I remember watching television shows and not ‘getting’ the jokes that were somewhat controversial when my family watched Three’s Company and I wondered what was going on in Jack Tripper’s bedroom when he was fortunate enough to get a girl to go in there. I knew it had something to do with s-e-x but it was never said outright. Subtle innuendo was what shows during that time period were best at but for some reason programming executives at the major networks today shy away from shows like Soap which was outrageously funny because it dared to rather sedately, when compared to today’s shows, broach subjects like interracial marriages, homosexuality, and mental health only to embrace shows like Two and a Half Men, another ridiculously funny sitcom that is almost wholly about sex and is about as subtle as a florescent pink tutu on a white elephant.

 

And ‘reality’ shows in the late 70s and early 80s didn’t exist. There were no ‘beeps’ to keep us from hearing the ‘f’ word being tossed about on a cut-throat cooking show. Nor were there pixilated blurs to keep us from seeing some woman’s nipple as she mud wrestles another woman whose bikini bottom gets tugged off her svelte ‘I’ve not eaten real food for 25 days’ body in a battle for immunity all because they want to win a big money prize. (You know, something about that statement is so very wrong)

 

No...back then we lived in an age of variety shows like Donny and Marie and Hee Haw.
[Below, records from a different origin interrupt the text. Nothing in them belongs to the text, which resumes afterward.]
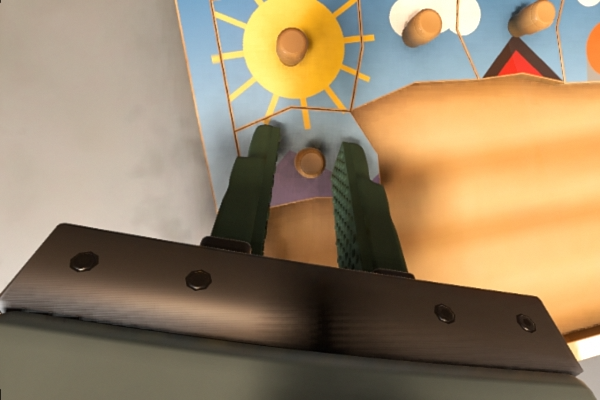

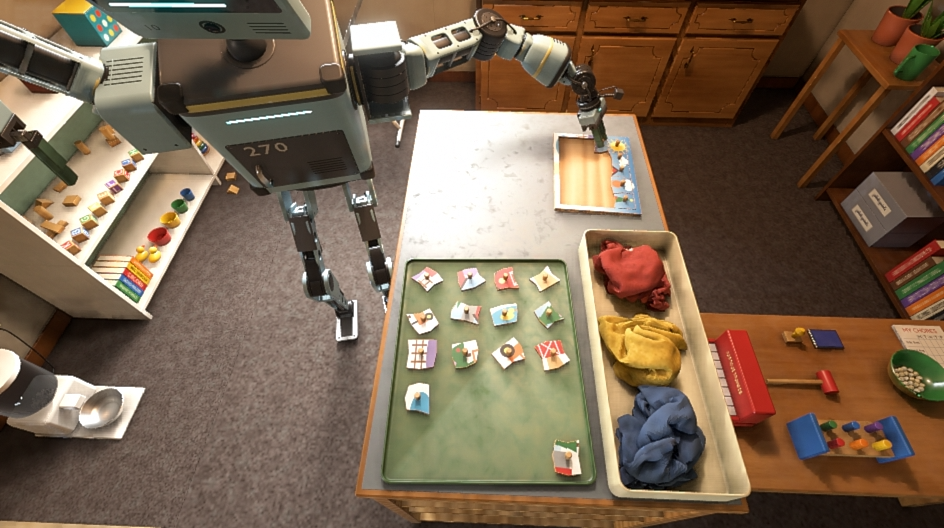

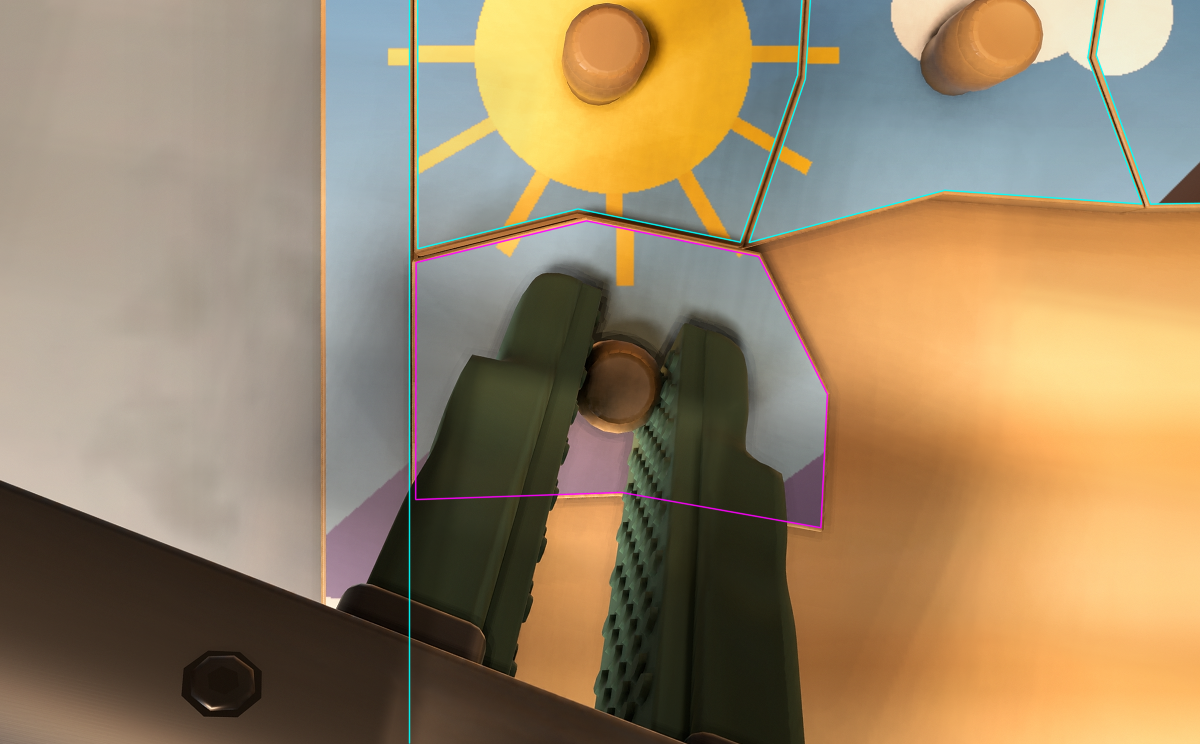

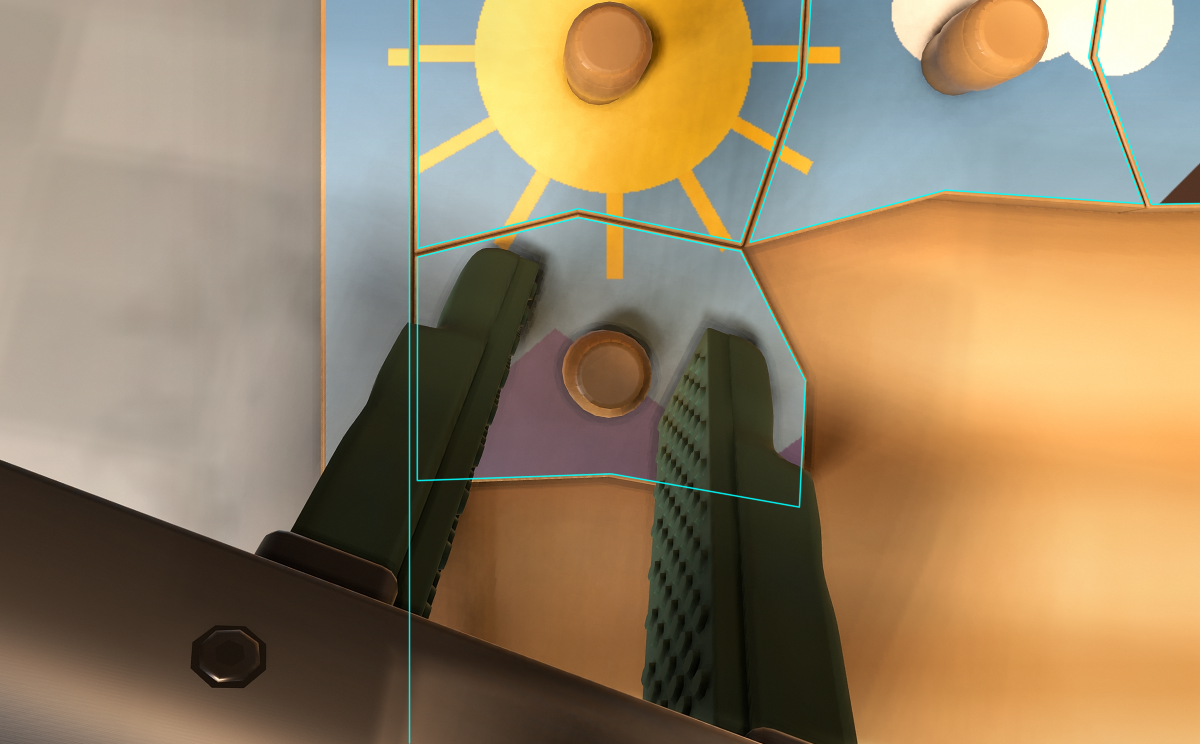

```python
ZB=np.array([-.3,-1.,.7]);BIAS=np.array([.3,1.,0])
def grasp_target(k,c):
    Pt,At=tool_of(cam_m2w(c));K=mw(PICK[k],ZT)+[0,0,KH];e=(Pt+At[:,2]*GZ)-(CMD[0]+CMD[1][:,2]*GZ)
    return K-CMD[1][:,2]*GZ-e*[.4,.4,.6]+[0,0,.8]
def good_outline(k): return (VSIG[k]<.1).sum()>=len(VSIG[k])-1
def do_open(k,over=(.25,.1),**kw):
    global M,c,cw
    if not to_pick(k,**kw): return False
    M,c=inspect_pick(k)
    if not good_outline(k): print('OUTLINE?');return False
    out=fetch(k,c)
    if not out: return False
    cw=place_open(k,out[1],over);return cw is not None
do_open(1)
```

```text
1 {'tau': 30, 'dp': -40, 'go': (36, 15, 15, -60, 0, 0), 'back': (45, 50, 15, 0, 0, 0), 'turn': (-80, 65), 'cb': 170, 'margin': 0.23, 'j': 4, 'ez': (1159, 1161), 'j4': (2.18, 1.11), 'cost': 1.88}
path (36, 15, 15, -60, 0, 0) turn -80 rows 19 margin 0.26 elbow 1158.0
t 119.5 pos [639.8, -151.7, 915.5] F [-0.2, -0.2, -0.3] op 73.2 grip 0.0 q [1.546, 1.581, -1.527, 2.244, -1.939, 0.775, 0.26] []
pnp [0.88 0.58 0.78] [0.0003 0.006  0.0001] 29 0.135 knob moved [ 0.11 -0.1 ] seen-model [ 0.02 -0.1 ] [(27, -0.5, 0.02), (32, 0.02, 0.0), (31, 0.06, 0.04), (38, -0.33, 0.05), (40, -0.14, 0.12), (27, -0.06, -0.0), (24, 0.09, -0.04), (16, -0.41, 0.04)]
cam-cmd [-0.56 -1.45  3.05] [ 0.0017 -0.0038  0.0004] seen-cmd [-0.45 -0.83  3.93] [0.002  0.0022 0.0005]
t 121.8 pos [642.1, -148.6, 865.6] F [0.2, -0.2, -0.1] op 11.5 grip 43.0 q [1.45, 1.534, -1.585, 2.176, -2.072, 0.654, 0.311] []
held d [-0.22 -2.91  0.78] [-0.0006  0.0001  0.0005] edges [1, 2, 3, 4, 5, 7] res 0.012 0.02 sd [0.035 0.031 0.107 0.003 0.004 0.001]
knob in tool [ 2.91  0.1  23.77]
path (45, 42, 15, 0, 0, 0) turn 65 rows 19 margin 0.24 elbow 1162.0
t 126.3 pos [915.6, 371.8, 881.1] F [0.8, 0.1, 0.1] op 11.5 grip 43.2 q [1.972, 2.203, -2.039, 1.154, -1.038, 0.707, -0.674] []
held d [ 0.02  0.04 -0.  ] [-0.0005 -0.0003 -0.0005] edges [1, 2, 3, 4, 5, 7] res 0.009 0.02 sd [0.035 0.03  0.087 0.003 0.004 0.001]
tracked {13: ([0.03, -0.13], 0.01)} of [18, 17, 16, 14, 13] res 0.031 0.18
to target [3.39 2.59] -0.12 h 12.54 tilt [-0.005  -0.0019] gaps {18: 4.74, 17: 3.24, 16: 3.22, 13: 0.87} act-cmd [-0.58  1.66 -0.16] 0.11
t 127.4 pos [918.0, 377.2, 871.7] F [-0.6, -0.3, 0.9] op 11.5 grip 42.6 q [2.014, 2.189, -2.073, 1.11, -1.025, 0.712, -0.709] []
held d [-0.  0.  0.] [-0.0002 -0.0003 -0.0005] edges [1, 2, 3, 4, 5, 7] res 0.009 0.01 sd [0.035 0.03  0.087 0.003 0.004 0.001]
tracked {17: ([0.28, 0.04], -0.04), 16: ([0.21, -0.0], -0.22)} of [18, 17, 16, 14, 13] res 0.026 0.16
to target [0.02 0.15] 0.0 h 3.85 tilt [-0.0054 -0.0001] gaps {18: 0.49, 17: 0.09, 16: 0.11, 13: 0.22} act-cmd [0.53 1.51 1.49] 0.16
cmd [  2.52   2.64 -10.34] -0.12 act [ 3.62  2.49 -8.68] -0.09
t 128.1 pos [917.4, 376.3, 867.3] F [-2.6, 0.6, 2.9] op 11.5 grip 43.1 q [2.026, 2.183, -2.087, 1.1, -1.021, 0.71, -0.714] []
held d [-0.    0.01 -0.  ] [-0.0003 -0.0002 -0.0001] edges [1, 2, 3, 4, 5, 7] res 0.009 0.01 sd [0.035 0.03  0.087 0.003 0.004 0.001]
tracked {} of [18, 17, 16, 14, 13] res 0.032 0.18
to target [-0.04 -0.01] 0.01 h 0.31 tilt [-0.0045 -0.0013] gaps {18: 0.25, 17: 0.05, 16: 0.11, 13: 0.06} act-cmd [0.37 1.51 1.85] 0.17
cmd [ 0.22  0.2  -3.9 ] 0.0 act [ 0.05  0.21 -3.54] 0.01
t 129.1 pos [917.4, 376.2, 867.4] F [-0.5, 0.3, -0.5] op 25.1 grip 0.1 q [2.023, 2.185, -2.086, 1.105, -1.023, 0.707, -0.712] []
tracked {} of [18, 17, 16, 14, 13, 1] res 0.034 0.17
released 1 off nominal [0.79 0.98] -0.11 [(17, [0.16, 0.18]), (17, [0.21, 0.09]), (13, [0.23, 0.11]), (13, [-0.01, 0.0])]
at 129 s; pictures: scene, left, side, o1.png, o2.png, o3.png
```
The humor was sophomoric and the song and dance numbers were bubble gum flavored and looked like they had been choreographed by Bobby and Sissy during their breaks from the Lawrence Welk Show.

 

But those days are over. They’ve gone the way of roof top antennas and analogue broadcasting. Now we live in a high tech, high speed digital world where the faster we can be instantly gratified is the goal of every programming director and ad executive. One day, in a not too distant future, I imagine people will close their eyes and watch Survivor, Gray’s Anatomy, or some other ‘classic’ show being broadcast directly to their optic nerves via a super-micro chip and chuckle as they think of what it must have been like way back when my daughter was a little girl and had to watch HDTV and only had 150 channels to pick from.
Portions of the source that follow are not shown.